The White House Gallery began its business life as an art and framing dealership trading under the name, Creative Frames Group. When the idea for The White House Gallery was first conceived they had a bigger picture in mind. More than catering to the discerning tastes of serious collectors of contemporary, local and international art, they wanted to create an ambience in which first time buyers with no real knowledge of art would feel equally at home. With a wide-ranging inventory consisting of paintings, drawings, sculpture, and prints, one may find significant examples by artists Fernando Botero, Alexander Calder, Jim Dine, Jean Dubuffet, Sam Francis, David Hockney, Frank Stella, Andy Warhol, Tom Wesselmann and many more.

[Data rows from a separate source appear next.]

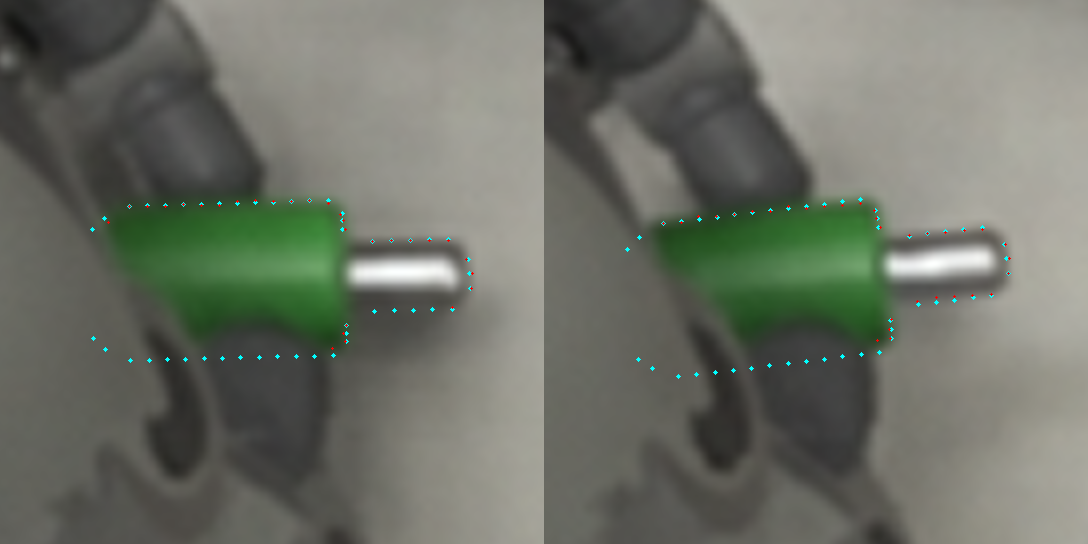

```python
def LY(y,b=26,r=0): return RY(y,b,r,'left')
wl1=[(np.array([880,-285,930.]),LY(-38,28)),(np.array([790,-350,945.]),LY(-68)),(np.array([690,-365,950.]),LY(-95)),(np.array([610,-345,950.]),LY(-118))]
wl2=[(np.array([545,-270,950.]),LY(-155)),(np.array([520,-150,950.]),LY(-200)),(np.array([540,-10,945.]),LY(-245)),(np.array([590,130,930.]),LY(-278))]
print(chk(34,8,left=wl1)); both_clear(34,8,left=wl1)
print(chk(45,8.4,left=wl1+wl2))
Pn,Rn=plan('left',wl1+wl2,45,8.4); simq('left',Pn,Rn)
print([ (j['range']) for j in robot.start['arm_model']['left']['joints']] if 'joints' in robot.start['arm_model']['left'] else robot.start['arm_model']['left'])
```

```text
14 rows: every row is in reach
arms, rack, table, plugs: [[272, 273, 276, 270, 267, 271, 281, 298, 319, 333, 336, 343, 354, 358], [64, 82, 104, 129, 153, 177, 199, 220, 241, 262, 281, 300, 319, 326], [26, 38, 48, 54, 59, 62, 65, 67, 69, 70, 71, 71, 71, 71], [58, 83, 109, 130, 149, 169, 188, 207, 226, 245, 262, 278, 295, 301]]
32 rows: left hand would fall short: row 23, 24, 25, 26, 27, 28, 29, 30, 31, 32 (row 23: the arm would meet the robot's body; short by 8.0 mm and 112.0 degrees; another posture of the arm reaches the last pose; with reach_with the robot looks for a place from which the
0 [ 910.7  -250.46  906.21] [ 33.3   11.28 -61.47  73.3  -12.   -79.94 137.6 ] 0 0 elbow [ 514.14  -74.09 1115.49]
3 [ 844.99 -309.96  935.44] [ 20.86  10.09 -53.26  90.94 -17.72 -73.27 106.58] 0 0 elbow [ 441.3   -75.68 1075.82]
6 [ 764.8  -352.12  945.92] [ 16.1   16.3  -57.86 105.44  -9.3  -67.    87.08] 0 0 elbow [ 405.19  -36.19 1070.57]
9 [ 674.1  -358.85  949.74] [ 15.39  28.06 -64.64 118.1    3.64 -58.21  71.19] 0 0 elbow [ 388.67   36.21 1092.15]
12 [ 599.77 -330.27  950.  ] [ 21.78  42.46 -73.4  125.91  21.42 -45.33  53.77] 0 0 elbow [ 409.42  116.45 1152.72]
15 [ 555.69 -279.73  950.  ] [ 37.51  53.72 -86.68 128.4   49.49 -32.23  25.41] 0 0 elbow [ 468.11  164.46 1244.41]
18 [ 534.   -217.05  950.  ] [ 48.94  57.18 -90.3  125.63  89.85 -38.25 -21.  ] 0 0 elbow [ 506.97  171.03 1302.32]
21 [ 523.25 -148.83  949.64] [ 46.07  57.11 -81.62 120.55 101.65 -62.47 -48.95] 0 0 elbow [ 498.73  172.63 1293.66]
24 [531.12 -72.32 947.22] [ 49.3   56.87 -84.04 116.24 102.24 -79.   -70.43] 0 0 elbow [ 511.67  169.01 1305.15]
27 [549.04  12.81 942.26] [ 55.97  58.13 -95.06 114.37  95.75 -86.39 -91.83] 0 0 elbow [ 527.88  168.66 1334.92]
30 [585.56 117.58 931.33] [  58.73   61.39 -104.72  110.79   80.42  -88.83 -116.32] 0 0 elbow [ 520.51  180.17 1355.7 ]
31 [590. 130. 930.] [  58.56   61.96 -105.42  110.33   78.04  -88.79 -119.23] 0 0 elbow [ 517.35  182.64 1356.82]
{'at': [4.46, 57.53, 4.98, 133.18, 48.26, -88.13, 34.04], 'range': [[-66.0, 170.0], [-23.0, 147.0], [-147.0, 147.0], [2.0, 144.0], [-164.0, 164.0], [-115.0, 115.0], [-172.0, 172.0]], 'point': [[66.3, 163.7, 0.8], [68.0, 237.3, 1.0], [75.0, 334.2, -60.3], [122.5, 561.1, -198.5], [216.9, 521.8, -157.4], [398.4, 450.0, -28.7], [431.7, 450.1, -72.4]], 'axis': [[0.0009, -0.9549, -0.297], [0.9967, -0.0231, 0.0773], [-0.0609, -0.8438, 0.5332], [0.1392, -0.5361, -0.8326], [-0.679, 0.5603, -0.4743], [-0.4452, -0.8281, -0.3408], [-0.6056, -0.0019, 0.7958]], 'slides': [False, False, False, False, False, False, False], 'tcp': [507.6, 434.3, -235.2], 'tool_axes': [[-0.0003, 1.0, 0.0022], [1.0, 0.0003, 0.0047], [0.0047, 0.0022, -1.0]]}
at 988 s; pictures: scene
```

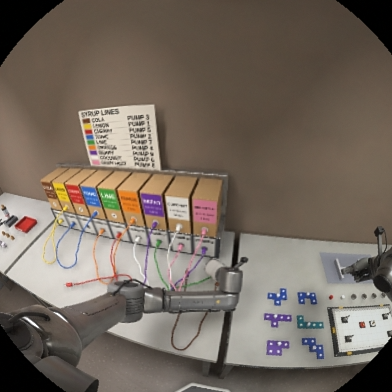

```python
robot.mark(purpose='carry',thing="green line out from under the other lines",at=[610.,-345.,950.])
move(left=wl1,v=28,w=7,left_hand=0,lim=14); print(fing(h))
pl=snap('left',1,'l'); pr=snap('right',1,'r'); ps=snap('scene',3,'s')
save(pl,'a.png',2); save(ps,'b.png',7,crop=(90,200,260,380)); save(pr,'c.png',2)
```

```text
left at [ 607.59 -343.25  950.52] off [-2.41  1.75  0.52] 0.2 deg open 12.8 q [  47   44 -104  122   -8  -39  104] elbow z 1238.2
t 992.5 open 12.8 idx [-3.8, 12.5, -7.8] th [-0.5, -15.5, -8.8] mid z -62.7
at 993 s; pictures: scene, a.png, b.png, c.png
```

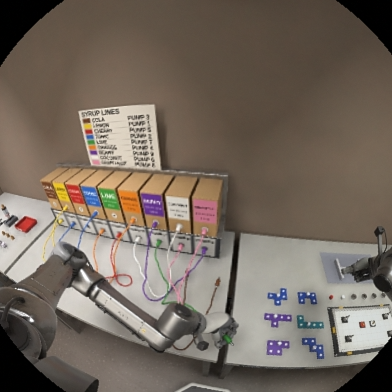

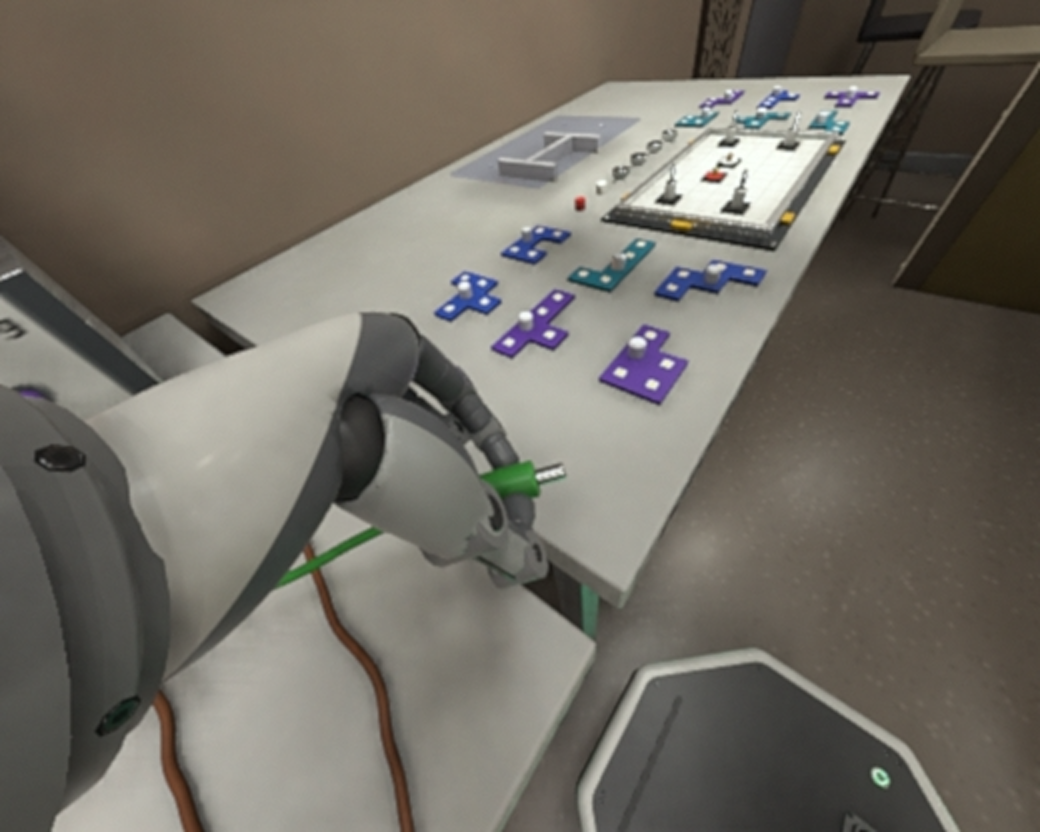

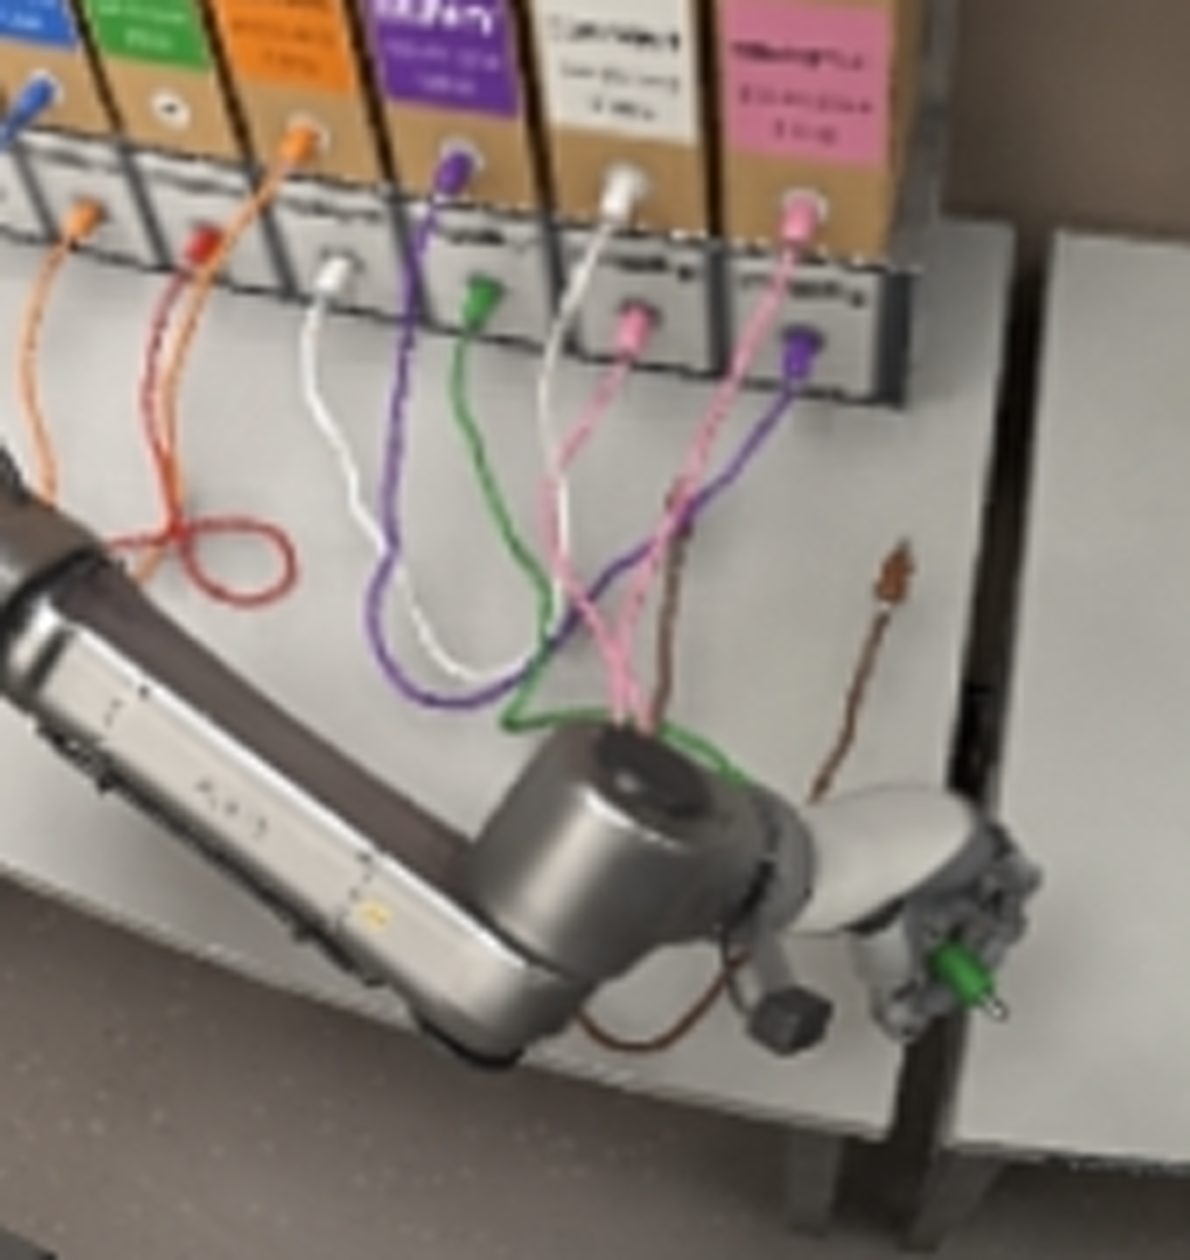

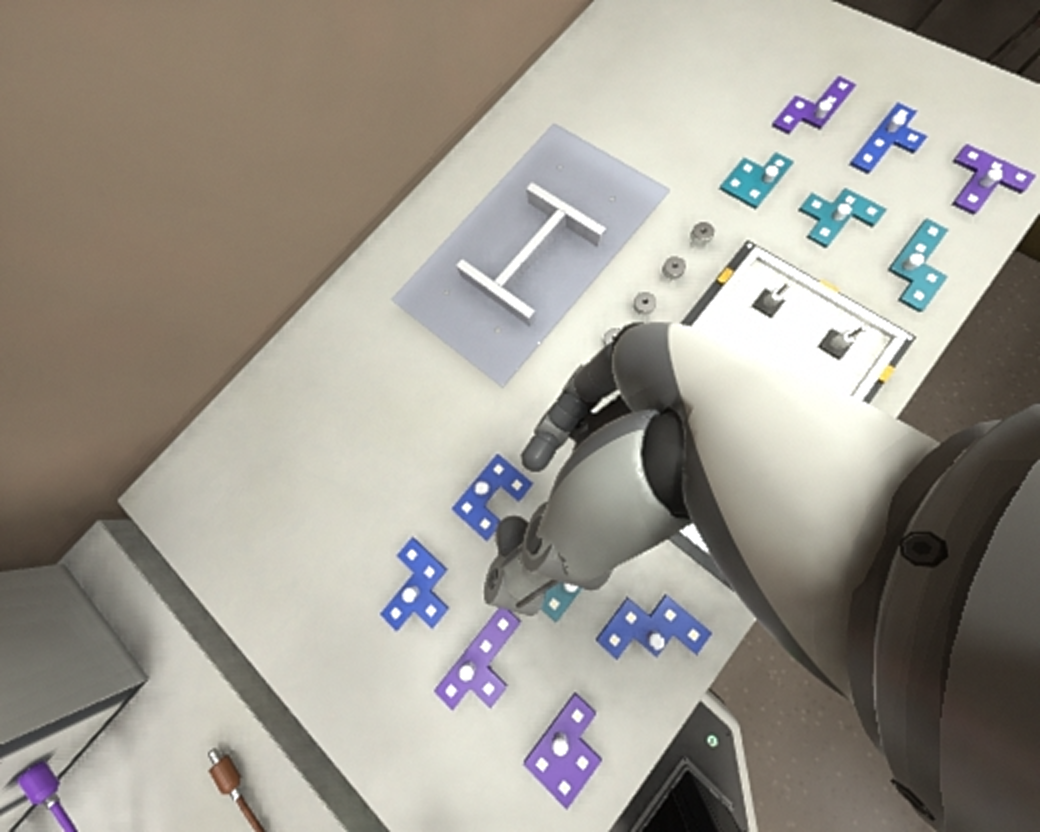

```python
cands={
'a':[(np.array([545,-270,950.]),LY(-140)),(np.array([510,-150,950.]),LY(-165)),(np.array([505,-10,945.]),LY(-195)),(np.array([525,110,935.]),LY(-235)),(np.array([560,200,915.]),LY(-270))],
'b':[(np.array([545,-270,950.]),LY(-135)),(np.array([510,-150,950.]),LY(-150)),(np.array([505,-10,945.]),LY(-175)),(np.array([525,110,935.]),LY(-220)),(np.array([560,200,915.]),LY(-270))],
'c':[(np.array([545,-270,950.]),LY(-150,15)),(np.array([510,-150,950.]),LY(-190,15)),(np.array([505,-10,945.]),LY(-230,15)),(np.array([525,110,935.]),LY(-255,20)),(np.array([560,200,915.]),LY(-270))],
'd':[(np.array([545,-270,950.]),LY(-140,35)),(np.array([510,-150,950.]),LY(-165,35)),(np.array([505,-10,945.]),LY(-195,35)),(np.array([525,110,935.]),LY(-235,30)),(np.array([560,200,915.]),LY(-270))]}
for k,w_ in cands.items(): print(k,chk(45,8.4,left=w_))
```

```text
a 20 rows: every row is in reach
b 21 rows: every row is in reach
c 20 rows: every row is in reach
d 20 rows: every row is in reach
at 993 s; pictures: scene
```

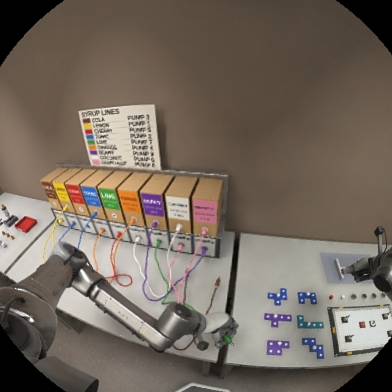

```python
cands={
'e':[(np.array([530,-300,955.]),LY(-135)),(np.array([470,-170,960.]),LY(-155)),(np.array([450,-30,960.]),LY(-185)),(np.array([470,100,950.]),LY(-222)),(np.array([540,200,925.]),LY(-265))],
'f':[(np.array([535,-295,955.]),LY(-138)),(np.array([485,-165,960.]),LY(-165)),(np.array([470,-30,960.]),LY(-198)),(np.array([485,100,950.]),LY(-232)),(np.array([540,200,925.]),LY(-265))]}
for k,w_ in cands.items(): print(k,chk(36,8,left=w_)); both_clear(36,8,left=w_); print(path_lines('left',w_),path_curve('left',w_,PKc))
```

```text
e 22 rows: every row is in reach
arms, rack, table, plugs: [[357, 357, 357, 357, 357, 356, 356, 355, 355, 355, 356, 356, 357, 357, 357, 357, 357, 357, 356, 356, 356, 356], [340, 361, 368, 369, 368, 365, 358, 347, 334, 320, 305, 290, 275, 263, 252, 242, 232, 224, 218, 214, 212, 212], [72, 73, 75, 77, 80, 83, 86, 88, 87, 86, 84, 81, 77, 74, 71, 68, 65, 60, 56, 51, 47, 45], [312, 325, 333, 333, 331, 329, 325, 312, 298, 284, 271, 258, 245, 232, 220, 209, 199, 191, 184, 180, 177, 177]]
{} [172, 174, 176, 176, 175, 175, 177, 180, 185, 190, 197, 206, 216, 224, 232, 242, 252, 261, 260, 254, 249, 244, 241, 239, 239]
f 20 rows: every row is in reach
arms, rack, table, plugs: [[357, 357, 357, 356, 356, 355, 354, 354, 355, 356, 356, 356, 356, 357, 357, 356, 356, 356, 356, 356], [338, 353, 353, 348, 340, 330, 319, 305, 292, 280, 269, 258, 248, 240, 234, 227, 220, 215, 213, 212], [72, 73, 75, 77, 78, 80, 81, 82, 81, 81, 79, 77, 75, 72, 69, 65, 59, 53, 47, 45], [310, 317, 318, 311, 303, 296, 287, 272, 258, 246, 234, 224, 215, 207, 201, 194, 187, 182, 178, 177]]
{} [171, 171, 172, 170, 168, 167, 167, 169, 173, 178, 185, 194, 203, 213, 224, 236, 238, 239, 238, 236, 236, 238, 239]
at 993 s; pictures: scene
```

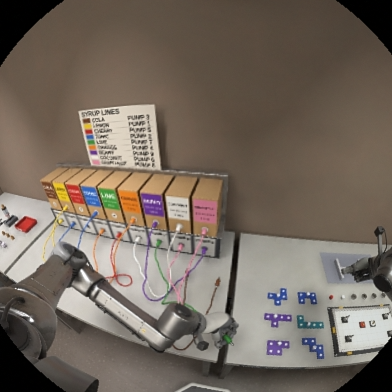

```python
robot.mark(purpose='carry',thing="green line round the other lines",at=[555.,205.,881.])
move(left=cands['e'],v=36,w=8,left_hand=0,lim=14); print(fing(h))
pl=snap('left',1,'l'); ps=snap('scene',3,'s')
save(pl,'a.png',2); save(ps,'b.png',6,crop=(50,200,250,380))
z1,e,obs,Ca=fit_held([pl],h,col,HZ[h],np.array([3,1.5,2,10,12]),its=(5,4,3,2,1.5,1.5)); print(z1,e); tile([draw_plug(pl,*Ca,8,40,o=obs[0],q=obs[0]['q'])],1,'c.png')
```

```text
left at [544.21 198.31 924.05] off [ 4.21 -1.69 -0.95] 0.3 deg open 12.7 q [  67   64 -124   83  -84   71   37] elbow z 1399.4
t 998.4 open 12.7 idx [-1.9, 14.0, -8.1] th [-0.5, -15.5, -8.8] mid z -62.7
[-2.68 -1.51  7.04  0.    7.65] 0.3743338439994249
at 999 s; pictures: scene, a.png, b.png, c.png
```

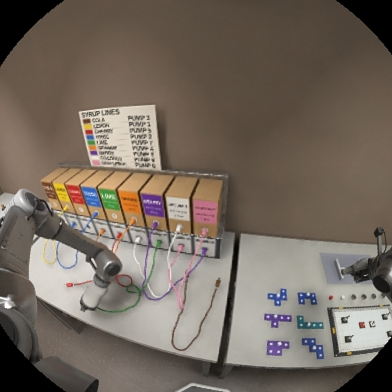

Exhibition 9 - 21 February 2013 Artist – Jim Dine
American, born in 1935 in Cincinnati, Ohio had his first one-man exhibition at the Reuben Gallery, New York. From the early 1970s Dine's oil paintings, prints (perhaps his most successful work, usually sensitive and simple depictions of tools, robes, etc.) and drawings became increasingly figurative. His repeated use of familiar and personally significant objects, such as a robe, hands, tools, and hearts, is a signature of his art. In his early work, Dine created mostly assemblages in which he attached actual objects to his painted canvases.
Jim Dine is considered an American pop artist and is sometimes considered to be a part of the Neo-Dada movement. 1980s sculpture resumed a prominent place in his art. In the time since then there has been an apparent shift in the subject of his art from man-made objects to nature. In 2004 the National Gallery of Art in Washington, D.C  organized the exhibition "Drawings of Jim Dine." In the summer of 2007 he participated in the Chicago public art exhibition "Cool Globes:Hot Ideas for a Cooler Planet". He exhibits regularly with the Alan Cristea Gallery in London and had a show there in April 2010.

The artwork, Watercolor January and Women & Water, Viennese Hearts VI and The Albertina Venus all above by Jim Dine, are currently for sale at The White House Gallery 

There is a striking resemblance to the Venus de Milo  based at the Louvre Museum, Paris a marble sculpture (between 130 and 100 BC) in the etching of Jim Dine’s The Red White and Blue venus for Mondale  http://www.whg.co.za/component/k2/item/275-the-red-white-and-blue-venus-for-mondale

Classical Art

Roman and Hellenistic art produced many variations on the goddess Venus. Aphrodite of Milos (Greek: φροδίτη τς Μήλου, Aphroditē tēs Mēlou), better known as the Venus de Milo, is an ancient Greek statue and one of the most famous works of ancient Greek sculpture. Created sometime between 130 and 100 BC, it is believed to depict Aphrodite, the Greek goddess of love and beauty (Venus to the Romans). It is a marble sculpture, slightly larger than life size at 203 cm (6 ft 8 in) high. The arms and original plinth were lost following the discovery. From an inscription that was on its plinth, it is thought to be the work of Alexandros of Antioch; earlier, it was mistakenly attributed to the master sculptor Praxiteles. It is currently on permanent display at the Louvre Museum in Paris.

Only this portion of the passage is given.